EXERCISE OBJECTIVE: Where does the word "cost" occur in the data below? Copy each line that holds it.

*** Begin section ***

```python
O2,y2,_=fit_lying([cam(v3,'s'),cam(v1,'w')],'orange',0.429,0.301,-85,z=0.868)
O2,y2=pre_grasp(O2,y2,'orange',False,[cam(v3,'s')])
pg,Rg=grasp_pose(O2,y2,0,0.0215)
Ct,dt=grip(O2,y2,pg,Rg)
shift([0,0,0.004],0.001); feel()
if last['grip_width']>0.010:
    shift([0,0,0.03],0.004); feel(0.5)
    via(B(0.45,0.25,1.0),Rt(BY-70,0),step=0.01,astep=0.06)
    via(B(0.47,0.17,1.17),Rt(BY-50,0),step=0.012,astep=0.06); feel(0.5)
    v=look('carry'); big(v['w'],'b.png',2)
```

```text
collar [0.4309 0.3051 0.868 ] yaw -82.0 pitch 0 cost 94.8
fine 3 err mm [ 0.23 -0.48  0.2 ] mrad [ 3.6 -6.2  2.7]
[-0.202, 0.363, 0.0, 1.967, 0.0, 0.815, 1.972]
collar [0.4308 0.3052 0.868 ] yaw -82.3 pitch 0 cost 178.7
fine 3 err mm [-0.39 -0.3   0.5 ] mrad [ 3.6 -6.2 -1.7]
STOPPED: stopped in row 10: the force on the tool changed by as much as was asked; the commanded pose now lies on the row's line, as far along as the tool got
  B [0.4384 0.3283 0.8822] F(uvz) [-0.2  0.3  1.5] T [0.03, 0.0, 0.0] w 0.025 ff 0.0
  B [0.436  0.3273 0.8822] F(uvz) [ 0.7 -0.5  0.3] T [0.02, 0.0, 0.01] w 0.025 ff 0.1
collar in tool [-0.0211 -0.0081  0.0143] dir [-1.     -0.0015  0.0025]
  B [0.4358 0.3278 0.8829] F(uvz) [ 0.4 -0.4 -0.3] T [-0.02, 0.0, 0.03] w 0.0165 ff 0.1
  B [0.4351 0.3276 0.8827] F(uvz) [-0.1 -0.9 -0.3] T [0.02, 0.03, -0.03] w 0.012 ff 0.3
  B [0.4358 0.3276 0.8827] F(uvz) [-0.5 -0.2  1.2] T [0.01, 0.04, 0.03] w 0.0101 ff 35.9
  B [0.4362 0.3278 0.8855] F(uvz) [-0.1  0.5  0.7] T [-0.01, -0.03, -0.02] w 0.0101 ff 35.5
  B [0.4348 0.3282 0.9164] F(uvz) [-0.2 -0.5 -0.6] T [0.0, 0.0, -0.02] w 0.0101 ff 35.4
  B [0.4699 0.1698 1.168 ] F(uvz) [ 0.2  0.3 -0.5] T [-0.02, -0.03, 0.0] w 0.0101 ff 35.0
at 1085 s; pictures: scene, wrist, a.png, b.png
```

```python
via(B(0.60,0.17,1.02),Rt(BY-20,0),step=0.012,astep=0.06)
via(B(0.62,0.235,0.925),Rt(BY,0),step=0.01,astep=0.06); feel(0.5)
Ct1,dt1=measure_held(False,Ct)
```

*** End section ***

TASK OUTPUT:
collar [0.4309 0.3051 0.868 ] yaw -82.0 pitch 0 cost 94.8
collar [0.4308 0.3052 0.868 ] yaw -82.3 pitch 0 cost 178.7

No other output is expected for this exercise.